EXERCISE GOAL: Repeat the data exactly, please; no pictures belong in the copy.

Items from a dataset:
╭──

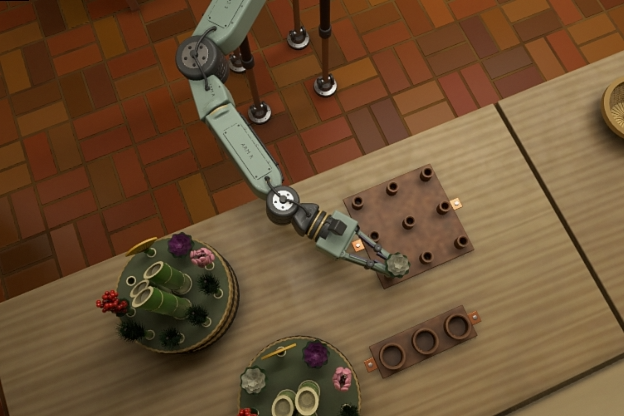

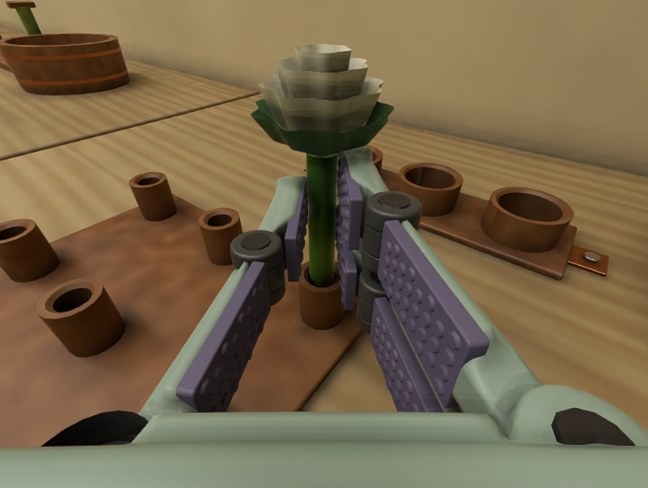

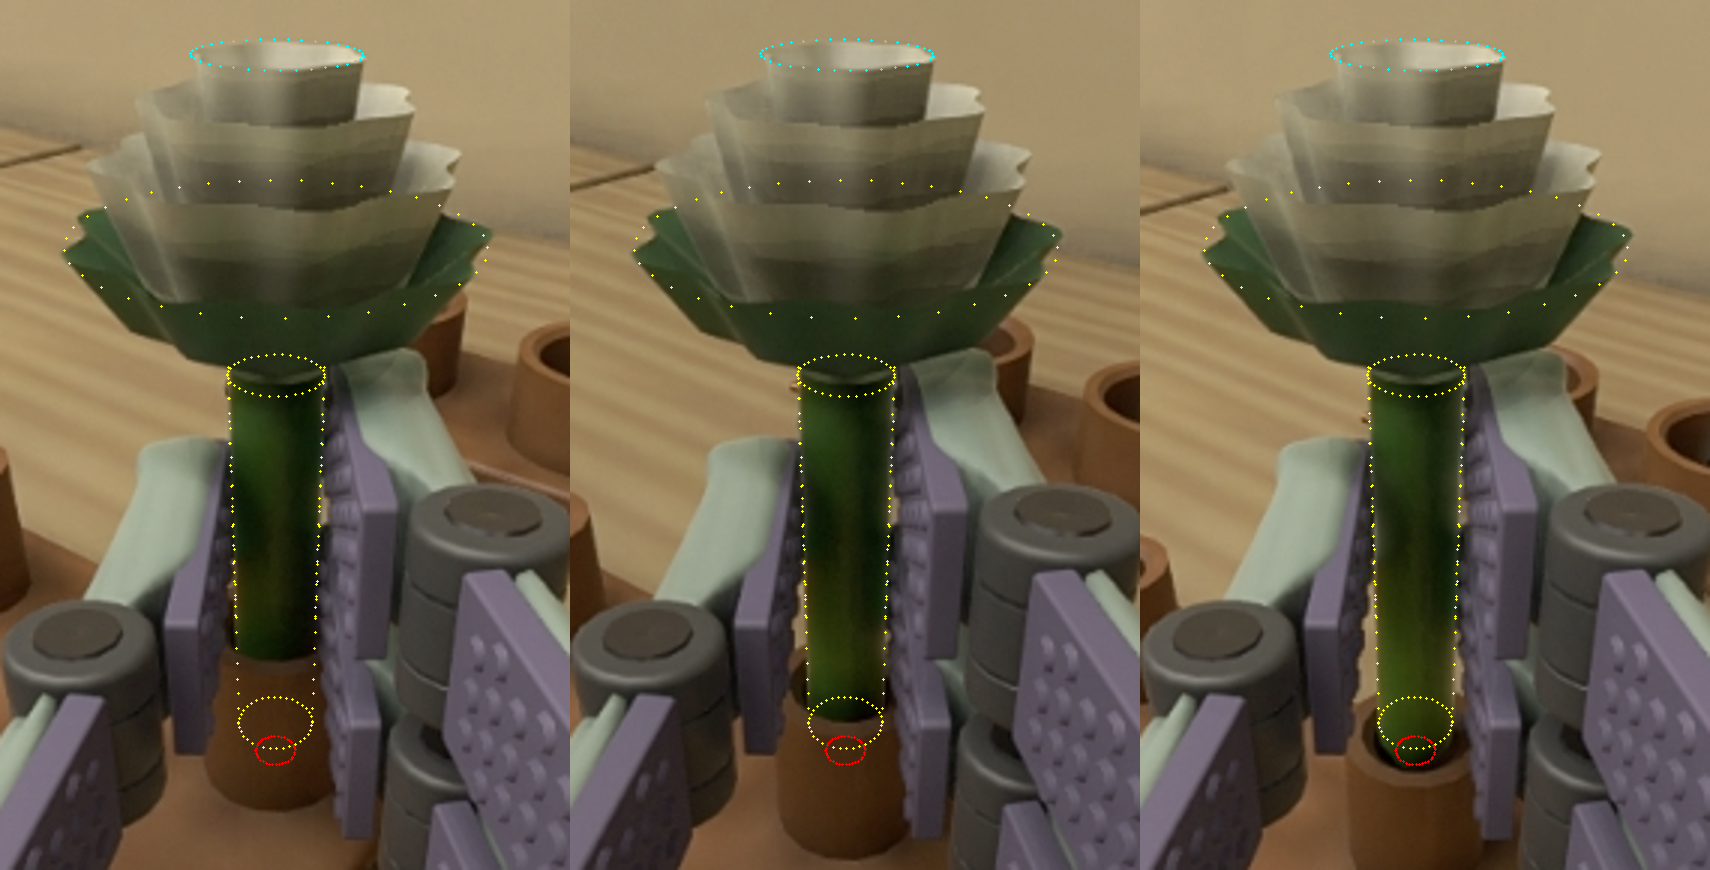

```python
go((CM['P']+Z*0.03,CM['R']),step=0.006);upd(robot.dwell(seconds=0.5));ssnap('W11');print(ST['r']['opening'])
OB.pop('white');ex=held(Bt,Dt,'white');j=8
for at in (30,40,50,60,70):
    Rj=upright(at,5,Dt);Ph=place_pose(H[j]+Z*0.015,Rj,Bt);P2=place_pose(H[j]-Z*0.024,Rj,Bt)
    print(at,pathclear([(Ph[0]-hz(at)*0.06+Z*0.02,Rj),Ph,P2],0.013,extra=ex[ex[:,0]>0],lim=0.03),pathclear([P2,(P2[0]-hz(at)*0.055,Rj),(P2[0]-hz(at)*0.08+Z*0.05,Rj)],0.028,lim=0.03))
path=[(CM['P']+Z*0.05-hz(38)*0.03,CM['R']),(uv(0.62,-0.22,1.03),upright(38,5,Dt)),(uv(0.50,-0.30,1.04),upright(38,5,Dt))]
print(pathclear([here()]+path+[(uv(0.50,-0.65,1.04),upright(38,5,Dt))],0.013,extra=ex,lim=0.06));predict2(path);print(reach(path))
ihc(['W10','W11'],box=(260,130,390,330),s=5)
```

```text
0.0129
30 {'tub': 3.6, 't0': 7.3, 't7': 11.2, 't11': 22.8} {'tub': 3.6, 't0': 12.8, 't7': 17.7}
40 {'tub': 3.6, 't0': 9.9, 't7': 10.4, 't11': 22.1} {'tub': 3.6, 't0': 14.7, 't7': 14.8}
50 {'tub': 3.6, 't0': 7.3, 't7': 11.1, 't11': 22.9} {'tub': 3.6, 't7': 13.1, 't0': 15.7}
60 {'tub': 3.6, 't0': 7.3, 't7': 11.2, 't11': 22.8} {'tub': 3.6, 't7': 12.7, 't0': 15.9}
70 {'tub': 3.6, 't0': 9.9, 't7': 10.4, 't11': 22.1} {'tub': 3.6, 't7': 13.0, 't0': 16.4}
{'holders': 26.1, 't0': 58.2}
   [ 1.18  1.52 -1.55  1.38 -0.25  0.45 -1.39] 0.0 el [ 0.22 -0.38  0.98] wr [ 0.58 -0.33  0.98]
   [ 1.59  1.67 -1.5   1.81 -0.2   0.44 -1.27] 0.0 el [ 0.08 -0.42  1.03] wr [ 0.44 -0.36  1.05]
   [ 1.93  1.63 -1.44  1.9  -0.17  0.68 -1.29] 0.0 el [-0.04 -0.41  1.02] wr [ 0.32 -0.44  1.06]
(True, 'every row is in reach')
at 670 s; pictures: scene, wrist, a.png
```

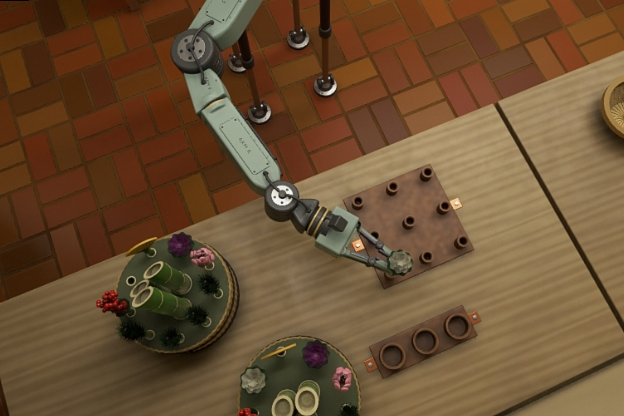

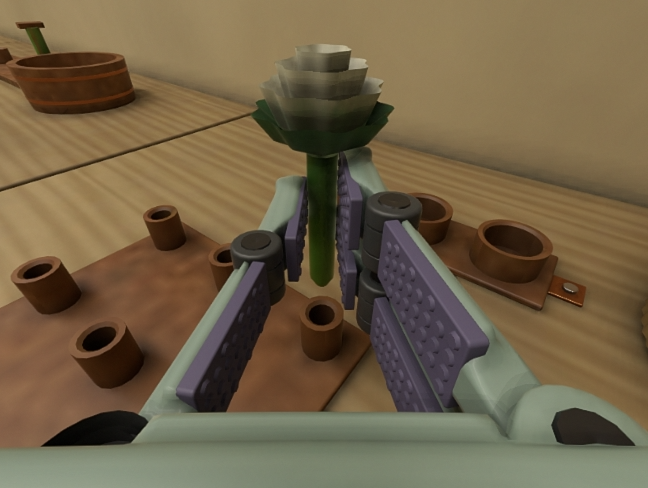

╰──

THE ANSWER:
```python
go((CM['P']+Z*0.03,CM['R']),step=0.006);upd(robot.dwell(seconds=0.5));ssnap('W11');print(ST['r']['opening'])
OB.pop('white');ex=held(Bt,Dt,'white');j=8
for at in (30,40,50,60,70):
    Rj=upright(at,5,Dt);Ph=place_pose(H[j]+Z*0.015,Rj,Bt);P2=place_pose(H[j]-Z*0.024,Rj,Bt)
    print(at,pathclear([(Ph[0]-hz(at)*0.06+Z*0.02,Rj),Ph,P2],0.013,extra=ex[ex[:,0]>0],lim=0.03),pathclear([P2,(P2[0]-hz(at)*0.055,Rj),(P2[0]-hz(at)*0.08+Z*0.05,Rj)],0.028,lim=0.03))
path=[(CM['P']+Z*0.05-hz(38)*0.03,CM['R']),(uv(0.62,-0.22,1.03),upright(38,5,Dt)),(uv(0.50,-0.30,1.04),upright(38,5,Dt))]
print(pathclear([here()]+path+[(uv(0.50,-0.65,1.04),upright(38,5,Dt))],0.013,extra=ex,lim=0.06));predict2(path);print(reach(path))
ihc(['W10','W11'],box=(260,130,390,330),s=5)
```

```text
0.0129
30 {'tub': 3.6, 't0': 7.3, 't7': 11.2, 't11': 22.8} {'tub': 3.6, 't0': 12.8, 't7': 17.7}
40 {'tub': 3.6, 't0': 9.9, 't7': 10.4, 't11': 22.1} {'tub': 3.6, 't0': 14.7, 't7': 14.8}
50 {'tub': 3.6, 't0': 7.3, 't7': 11.1, 't11': 22.9} {'tub': 3.6, 't7': 13.1, 't0': 15.7}
60 {'tub': 3.6, 't0': 7.3, 't7': 11.2, 't11': 22.8} {'tub': 3.6, 't7': 12.7, 't0': 15.9}
70 {'tub': 3.6, 't0': 9.9, 't7': 10.4, 't11': 22.1} {'tub': 3.6, 't7': 13.0, 't0': 16.4}
{'holders': 26.1, 't0': 58.2}
   [ 1.18  1.52 -1.55  1.38 -0.25  0.45 -1.39] 0.0 el [ 0.22 -0.38  0.98] wr [ 0.58 -0.33  0.98]
   [ 1.59  1.67 -1.5   1.81 -0.2   0.44 -1.27] 0.0 el [ 0.08 -0.42  1.03] wr [ 0.44 -0.36  1.05]
   [ 1.93  1.63 -1.44  1.9  -0.17  0.68 -1.29] 0.0 el [-0.04 -0.41  1.02] wr [ 0.32 -0.44  1.06]
(True, 'every row is in reach')
at 670 s; pictures: scene, wrist, a.png
```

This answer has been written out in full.